Cytotoxicity assays were performed as previously described.26 RAW264.7 cells (American Type Culture Collection) were grown in DMEM with 10% FBS, 2 mM Glutamax, 2 mM Hepes, and 50 μg/ml gentamycin (all from Invitrogen) at 37 °C in a 5% CO2 atmosphere. CHO cells were grown in as previously described.27 Compounds in DMSO (in serial dilutions) were added to cells for 30 min, followed by addition of the combinations of PA and LF or PA and FP59 or DT as indicated. For RAW264.7 macrophages, cells were incubated for 3 h at 37 °C, followed by addition of 3-[4,5-dimethylthiazol-2-yl]2,5-diphenyltetrazolium bromide (MTT) to a final concentration of 0.5 mg/ml. After additional 45 min incubation, all medium was removed and cells were dissolved in 50 μL of 0.5% (wt/vol) SDS/25 mM HCl, in 90% (vol/vol) isopropyl alcohol. Plates were vortexed, and the oxidized MTT was measured at A570 by a microplate reader. For CHO cells, cells were incubated with PA and FP59 or DT for 3 h, followed by changing the compound/toxin-containing medium with regular growth medium containing 10 mM ammonium chloride thereafter to block the toxin-entry into the cytosol of the cells.15 After incubation for 48 h, MTT cell viability measurement was performed as described above. Percent viability was calculated as a percentage of medium-treated controls. EC50 values for protection curves were calculated by using PRISM 4.0 software (GraphPad, San Diego).

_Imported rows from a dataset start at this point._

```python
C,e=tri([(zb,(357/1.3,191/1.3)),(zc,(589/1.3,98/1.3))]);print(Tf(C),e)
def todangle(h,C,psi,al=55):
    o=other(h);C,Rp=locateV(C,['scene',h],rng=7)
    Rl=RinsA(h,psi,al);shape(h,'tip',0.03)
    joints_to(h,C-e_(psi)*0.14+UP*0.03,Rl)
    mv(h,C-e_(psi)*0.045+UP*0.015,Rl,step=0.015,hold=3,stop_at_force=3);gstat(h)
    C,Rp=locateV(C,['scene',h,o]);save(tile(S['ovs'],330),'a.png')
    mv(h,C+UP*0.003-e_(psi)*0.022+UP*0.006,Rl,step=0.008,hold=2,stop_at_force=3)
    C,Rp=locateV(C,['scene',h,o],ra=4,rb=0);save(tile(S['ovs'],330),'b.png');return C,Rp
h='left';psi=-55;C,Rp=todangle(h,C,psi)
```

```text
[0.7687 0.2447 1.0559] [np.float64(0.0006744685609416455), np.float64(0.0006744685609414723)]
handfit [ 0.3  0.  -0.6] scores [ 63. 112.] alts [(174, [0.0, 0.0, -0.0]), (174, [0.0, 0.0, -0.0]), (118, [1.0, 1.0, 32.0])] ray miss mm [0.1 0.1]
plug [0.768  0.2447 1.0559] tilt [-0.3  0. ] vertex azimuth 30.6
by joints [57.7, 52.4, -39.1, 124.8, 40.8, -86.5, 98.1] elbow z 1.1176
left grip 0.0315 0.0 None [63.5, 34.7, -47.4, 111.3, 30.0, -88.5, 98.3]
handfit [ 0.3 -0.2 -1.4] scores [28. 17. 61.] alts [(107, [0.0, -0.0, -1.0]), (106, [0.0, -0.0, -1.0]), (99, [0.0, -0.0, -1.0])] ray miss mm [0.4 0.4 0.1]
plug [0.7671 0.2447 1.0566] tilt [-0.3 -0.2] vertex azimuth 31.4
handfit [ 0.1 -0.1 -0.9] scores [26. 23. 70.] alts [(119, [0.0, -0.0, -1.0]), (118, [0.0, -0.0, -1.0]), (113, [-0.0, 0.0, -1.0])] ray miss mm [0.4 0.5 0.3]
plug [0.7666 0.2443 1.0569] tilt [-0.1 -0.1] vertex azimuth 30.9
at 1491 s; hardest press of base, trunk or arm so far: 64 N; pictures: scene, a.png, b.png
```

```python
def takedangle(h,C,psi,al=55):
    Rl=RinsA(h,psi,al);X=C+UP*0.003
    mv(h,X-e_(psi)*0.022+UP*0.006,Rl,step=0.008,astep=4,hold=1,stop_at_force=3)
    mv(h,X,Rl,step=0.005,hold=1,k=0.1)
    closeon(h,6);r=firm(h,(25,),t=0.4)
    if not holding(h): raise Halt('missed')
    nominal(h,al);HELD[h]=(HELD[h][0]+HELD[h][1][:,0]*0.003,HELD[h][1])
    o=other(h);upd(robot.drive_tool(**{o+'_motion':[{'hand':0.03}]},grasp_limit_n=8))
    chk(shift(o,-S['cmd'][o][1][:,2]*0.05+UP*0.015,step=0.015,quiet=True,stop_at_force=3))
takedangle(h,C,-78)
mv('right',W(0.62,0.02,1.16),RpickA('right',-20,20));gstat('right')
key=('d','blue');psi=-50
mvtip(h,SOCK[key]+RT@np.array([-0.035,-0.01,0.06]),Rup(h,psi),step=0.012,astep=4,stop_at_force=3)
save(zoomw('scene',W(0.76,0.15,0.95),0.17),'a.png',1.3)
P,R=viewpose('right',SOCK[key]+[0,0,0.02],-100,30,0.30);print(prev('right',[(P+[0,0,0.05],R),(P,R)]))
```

4.6. Analysis of PA heptamer formation

This assay was performed essentially as previously described.5 Briefly, cells were cultured in 24-well plates to confluence, washed, and incubated in serum-free DMEM with 1 μg/ml PA. The cells were washed five times to remove unbound PA. Cells were lysed in 100 μl/well of modified radioimmune precipitation lysis buffer (RIPA buffer: 50 mM Tris-HCl, pH 7.4, 1% Nonidet P-40, 0.25% sodium deoxycholate, 150 mM NaCl, 1 mM EDTA, 1 mM phenylmethylsulfonyl fluoride, 1 μg/ml each of aprotinin, leupeptin, and pepstatin) on ice for 10 min. Equal amounts of protein from cell lysates and equal volumes of the conditioned media were separated by PAGE using 4-20% gradient Tris-glycine gels (Novex). Western blotting was performed using a polyclonal PA antibody (no. 5308) and a polyclonal LF antibody (no. 5309).

Acknowledgments

We thank Carleen Klumpp and Sam Michael for assistance with the robotic screen, and Adam Yasgar and Paul Shinn for assistance with compound management. This research was supported by: the Intramural Research Programs of the National Institute of Dental and Craniofacial Research, National Institute of Allergy and Infectious Diseases, and National Human Genome Research Institute; by the NIAID Support of Intramural Biodefense Research from ICs other than NIAID, and by the Molecular Libraries Initiative of the National Institutes of Health Roadmap for Medical Research.